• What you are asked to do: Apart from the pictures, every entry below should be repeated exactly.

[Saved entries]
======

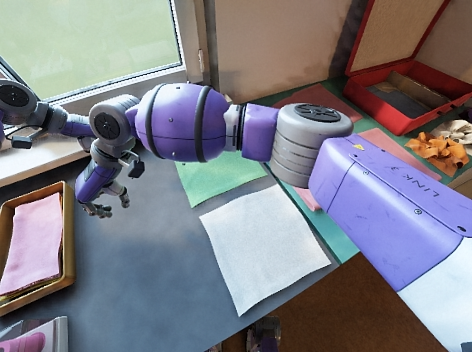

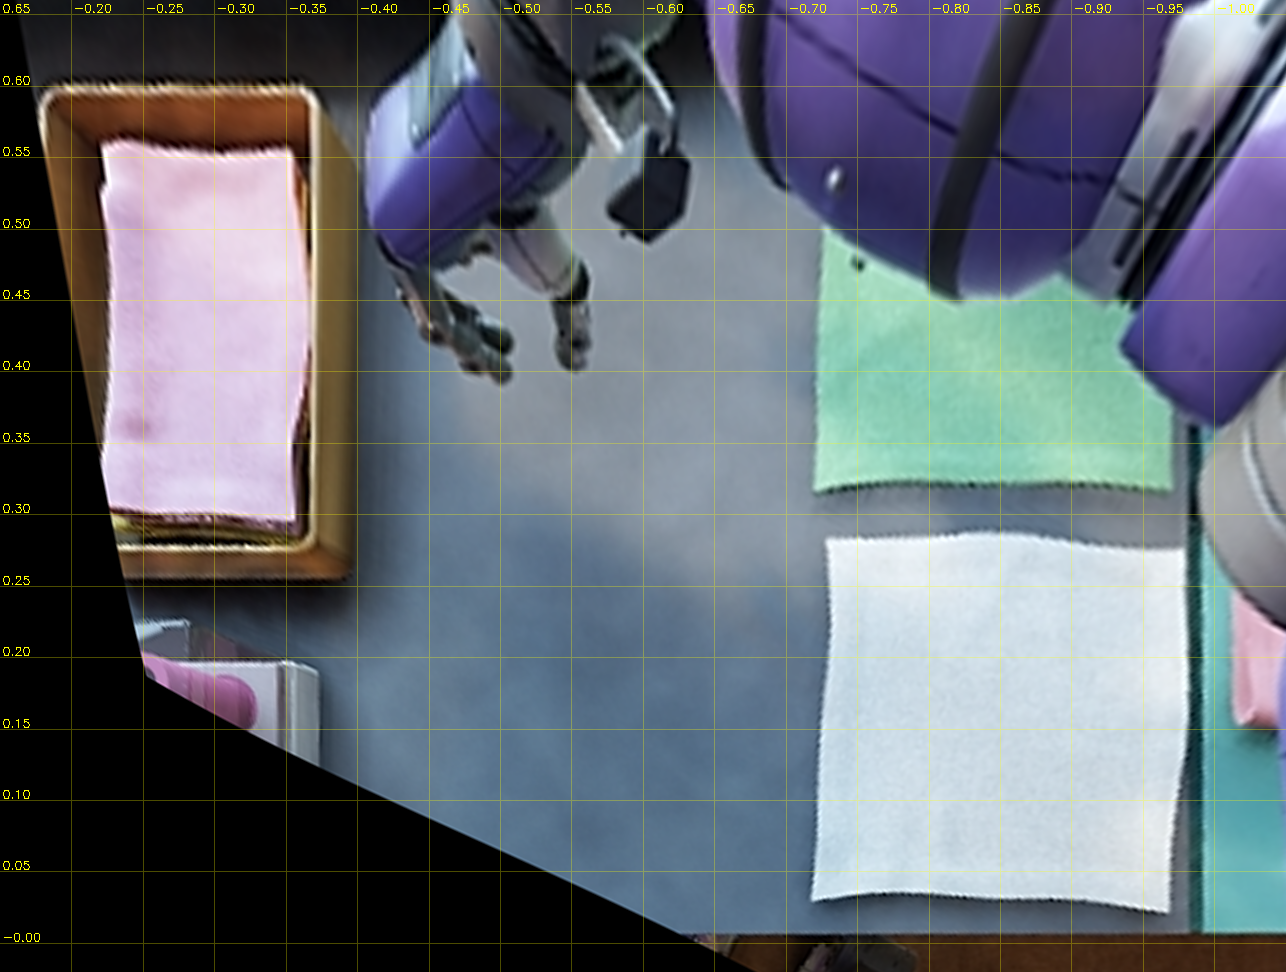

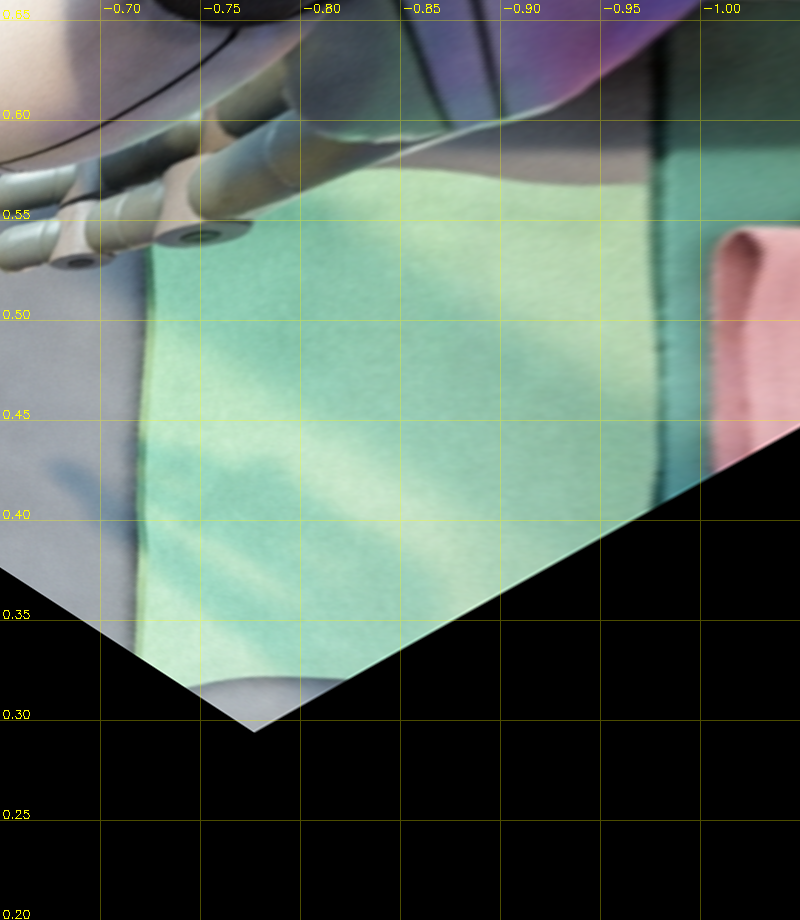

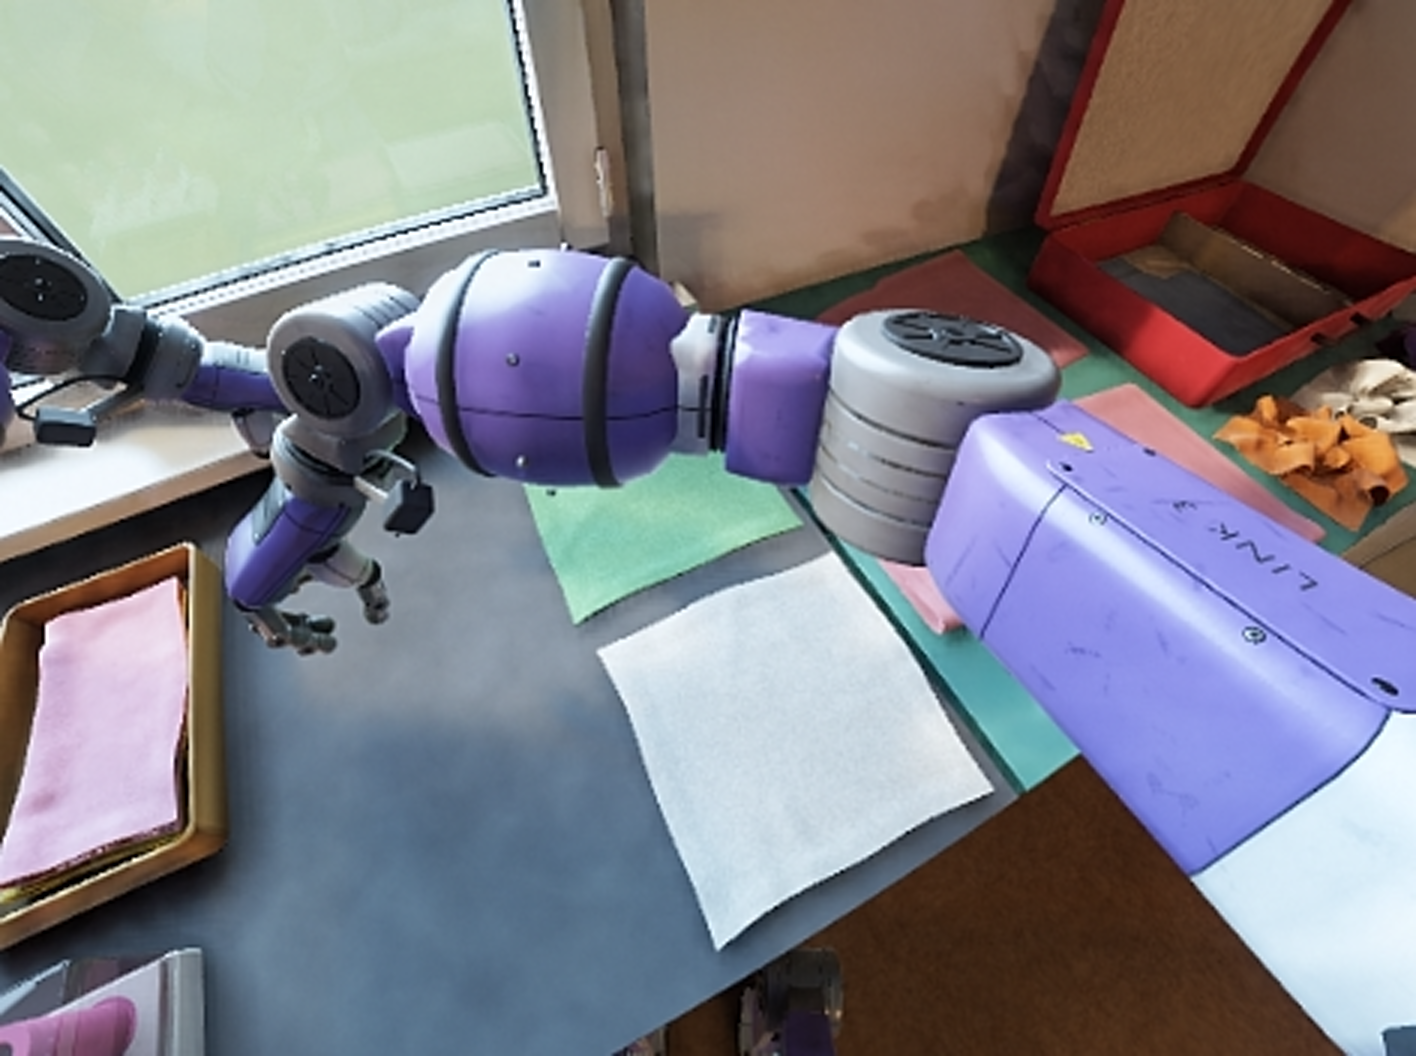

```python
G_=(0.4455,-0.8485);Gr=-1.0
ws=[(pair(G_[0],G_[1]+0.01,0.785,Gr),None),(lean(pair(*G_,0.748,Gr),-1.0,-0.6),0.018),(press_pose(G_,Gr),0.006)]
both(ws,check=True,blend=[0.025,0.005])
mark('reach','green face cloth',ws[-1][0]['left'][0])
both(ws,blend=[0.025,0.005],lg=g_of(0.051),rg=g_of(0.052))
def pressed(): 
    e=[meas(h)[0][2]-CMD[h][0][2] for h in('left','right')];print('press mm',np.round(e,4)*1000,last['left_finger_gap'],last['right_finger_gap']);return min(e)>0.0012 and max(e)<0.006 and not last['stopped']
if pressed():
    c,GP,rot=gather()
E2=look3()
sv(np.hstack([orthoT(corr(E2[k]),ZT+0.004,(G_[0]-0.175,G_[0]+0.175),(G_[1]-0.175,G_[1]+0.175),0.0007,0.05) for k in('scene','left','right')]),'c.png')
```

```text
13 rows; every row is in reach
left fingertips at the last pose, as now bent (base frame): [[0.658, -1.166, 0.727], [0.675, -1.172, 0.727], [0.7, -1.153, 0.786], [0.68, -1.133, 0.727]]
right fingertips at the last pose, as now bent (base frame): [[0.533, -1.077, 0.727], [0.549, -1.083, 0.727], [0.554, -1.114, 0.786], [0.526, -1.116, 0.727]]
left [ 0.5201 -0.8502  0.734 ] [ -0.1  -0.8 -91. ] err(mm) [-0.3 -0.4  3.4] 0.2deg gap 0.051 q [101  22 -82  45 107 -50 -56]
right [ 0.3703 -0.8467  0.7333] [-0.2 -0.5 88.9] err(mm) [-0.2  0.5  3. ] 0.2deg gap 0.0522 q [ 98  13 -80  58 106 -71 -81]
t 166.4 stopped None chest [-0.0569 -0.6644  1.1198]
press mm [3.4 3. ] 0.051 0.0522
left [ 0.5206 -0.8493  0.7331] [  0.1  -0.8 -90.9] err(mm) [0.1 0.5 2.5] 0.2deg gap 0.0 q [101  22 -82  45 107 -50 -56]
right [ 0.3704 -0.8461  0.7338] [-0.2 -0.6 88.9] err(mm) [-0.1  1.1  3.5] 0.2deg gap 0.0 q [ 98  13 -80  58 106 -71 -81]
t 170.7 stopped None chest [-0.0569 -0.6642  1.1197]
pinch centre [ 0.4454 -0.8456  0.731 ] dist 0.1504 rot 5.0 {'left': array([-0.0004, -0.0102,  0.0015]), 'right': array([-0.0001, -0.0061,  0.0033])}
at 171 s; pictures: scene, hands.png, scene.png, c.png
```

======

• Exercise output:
```python
G_=(0.4455,-0.8485);Gr=-1.0
ws=[(pair(G_[0],G_[1]+0.01,0.785,Gr),None),(lean(pair(*G_,0.748,Gr),-1.0,-0.6),0.018),(press_pose(G_,Gr),0.006)]
both(ws,check=True,blend=[0.025,0.005])
mark('reach','green face cloth',ws[-1][0]['left'][0])
both(ws,blend=[0.025,0.005],lg=g_of(0.051),rg=g_of(0.052))
def pressed(): 
    e=[meas(h)[0][2]-CMD[h][0][2] for h in('left','right')];print('press mm',np.round(e,4)*1000,last['left_finger_gap'],last['right_finger_gap']);return min(e)>0.0012 and max(e)<0.006 and not last['stopped']
if pressed():
    c,GP,rot=gather()
E2=look3()
sv(np.hstack([orthoT(corr(E2[k]),ZT+0.004,(G_[0]-0.175,G_[0]+0.175),(G_[1]-0.175,G_[1]+0.175),0.0007,0.05) for k in('scene','left','right')]),'c.png')
```

```text
13 rows; every row is in reach
left fingertips at the last pose, as now bent (base frame): [[0.658, -1.166, 0.727], [0.675, -1.172, 0.727], [0.7, -1.153, 0.786], [0.68, -1.133, 0.727]]
right fingertips at the last pose, as now bent (base frame): [[0.533, -1.077, 0.727], [0.549, -1.083, 0.727], [0.554, -1.114, 0.786], [0.526, -1.116, 0.727]]
left [ 0.5201 -0.8502  0.734 ] [ -0.1  -0.8 -91. ] err(mm) [-0.3 -0.4  3.4] 0.2deg gap 0.051 q [101  22 -82  45 107 -50 -56]
right [ 0.3703 -0.8467  0.7333] [-0.2 -0.5 88.9] err(mm) [-0.2  0.5  3. ] 0.2deg gap 0.0522 q [ 98  13 -80  58 106 -71 -81]
t 166.4 stopped None chest [-0.0569 -0.6644  1.1198]
press mm [3.4 3. ] 0.051 0.0522
left [ 0.5206 -0.8493  0.7331] [  0.1  -0.8 -90.9] err(mm) [0.1 0.5 2.5] 0.2deg gap 0.0 q [101  22 -82  45 107 -50 -56]
right [ 0.3704 -0.8461  0.7338] [-0.2 -0.6 88.9] err(mm) [-0.1  1.1  3.5] 0.2deg gap 0.0 q [ 98  13 -80  58 106 -71 -81]
t 170.7 stopped None chest [-0.0569 -0.6642  1.1197]
pinch centre [ 0.4454 -0.8456  0.731 ] dist 0.1504 rot 5.0 {'left': array([-0.0004, -0.0102,  0.0015]), 'right': array([-0.0001, -0.0061,  0.0033])}
at 171 s; pictures: scene, hands.png, scene.png, c.png
```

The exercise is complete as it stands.